Unzufrieden mit Gerichtszeichnung: 9/11-Drahtzieher findet Nase zu groß
zuletzt aktualisiert: 06.06.2008 - 07:42Guantanamo/Kuba (RPO). Der geständige Drahtzieher der Terroranschläge vom 11. September 2001 hat die erste Anhörung vor einem Militärtribunal in Guantanamo auf Kuba dazu genutzt, sich möglichst positiv darzustellen. Chalid Scheich Mohammed kritisierte sein Porträt durch eine Gerichtszeichnerin und monierte, dass die Nase auf dem Bild zu groß sei.
In dem Gerichtssaal sind keine Fotografen zugelassen. Die Aufgabe, Bilder von den Angeklagten zu liefern, liegt deshalb bei Gerichtszeichnerin Janet Hamlin. Als Mohammed die Bilder gesehen habe, sei er unzufrieden gewesen, berichtete Hamlin. "Ich hörte, wie er sagte, ich solle sie mit den FBI-Fotos von ihm vergleichen." Auf die Frage, ob Mohammed denn Recht habe, sagte Hamlin: "Ich stimme ihm völlig zu." Dann eilte sie in den Gerichtssaal, um die Nase zu verkleinern.
Es war das erste Mal seit Jahren, dass Mohammed in der Öffentlichkeit zu sehen war. Anders als auf Fotos von seiner Festnahme trug er einen langen Bart, er war sichtbar gealtert. Mohammed und die vier Mitangeklagten nahmen auf der Anklagebank Platz, ohne dass sie durch Gewaltanwendung von Seiten des Sicherheitspersonals dazu gezwungen werden mussten. Sie trugen keine Handschellen. Ihre Aussagen wurden mit 20-sekündiger Verzögerung in den Saal übertragen, in dem Journalisten das Verfahren verfolgten. Dadurch sollte dem Richter die Möglichkeit gegeben werden, die Übertragung zu unterbrechen, sobald als Staatgeheimnis gewertete Informationen zur Sprache kamen.
Der aus Pakistan stammende Kuwaiter Mohammed gilt als Drahtzieher der Flugzeuganschläge in New York und Washington. Bereits in vorangegangenen Verhören hat er sich nach Angaben des US-Verteidigungsministeriums selbst der Taten bezichtigt. Bei seinem Auftritt vor Militärrichter Thomas Kohlmann sagte er am Donnerstag: "Ich brauche keinen Anwalt, ich werde mich selbst vertreten." Er fügte hinzu: "Gott allein reicht mir." Seine Ausführungen unterbrach er für Rezitationen aus dem Koran.
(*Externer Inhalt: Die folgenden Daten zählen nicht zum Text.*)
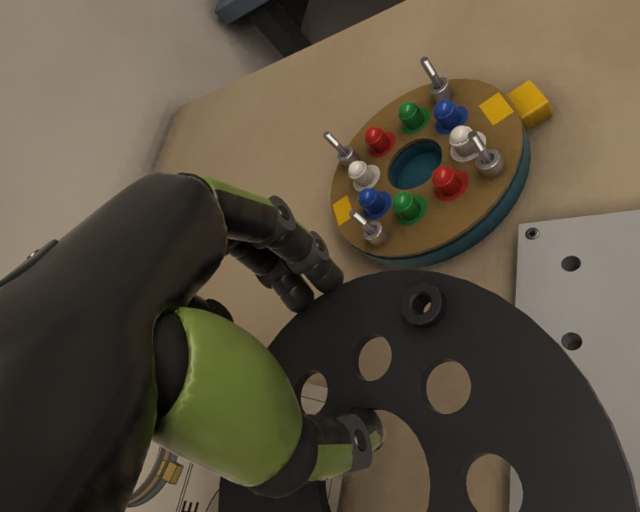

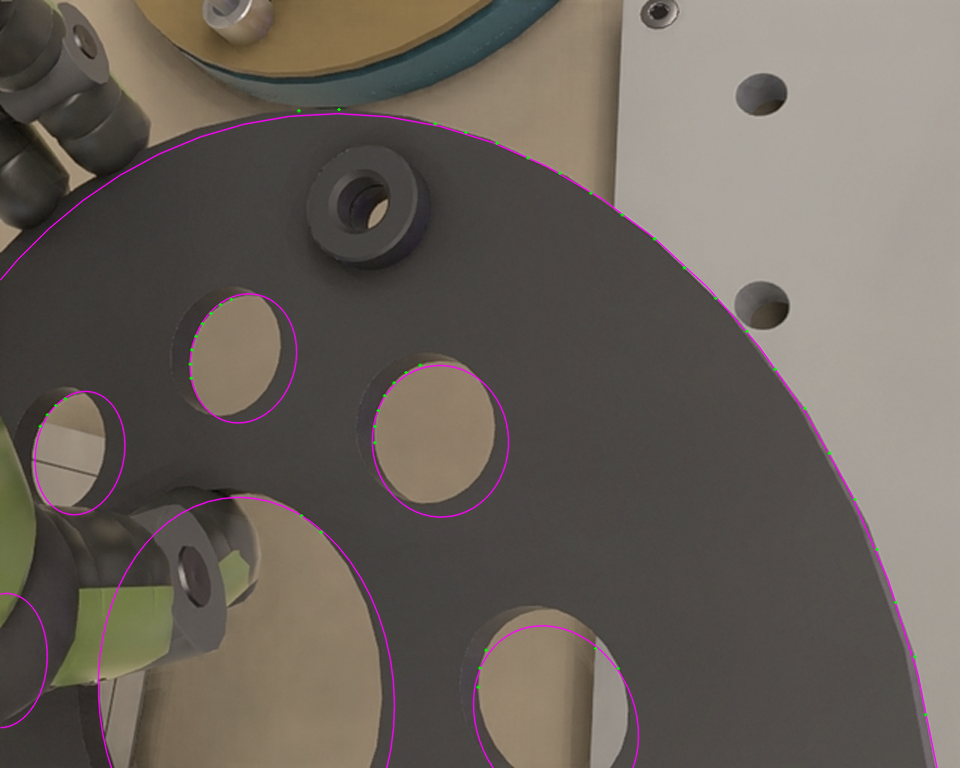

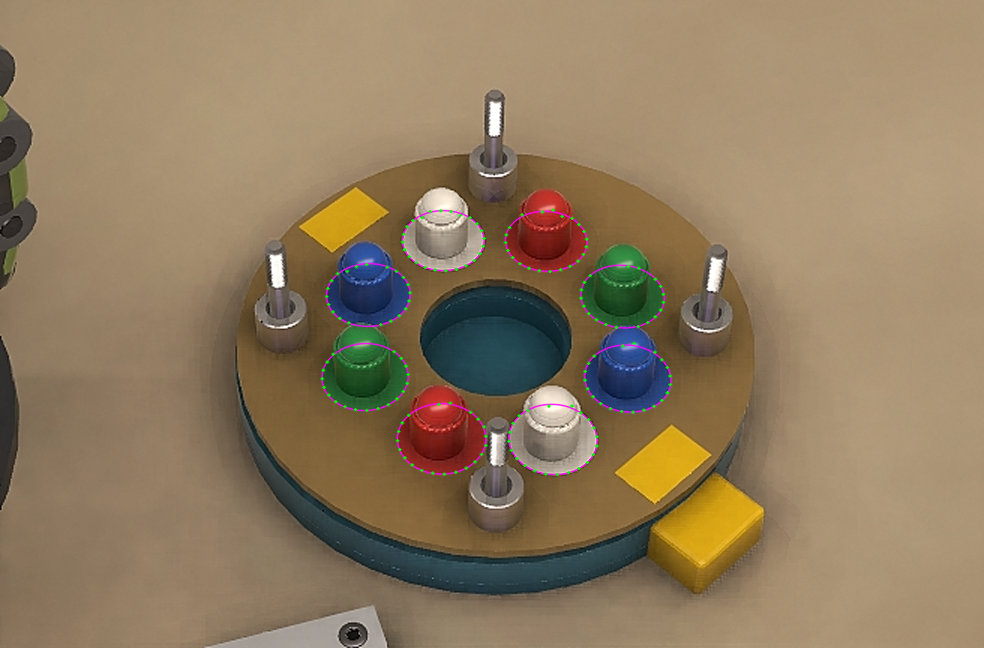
Der Hauptverdächtige Khalid Sheikh Mohammed entließ zu Beginn der Anhörung seine Verteidiger und forderte die Militärrichter auf, ihn zum Tode zu verurteilen. "Ich will ein Märtyrer werden, das ist seit langer Zeit mein Wunsch", sagte Mohammed. Unter den vier Mitangeklagten ist auch Ramzi Binalshibh, der als Cheflogistiker der Hamburger Zelle um den Flugzeugattentäter Mohammed Atta gilt. Die Anklage fordert für alle fünf die Todesstrafe.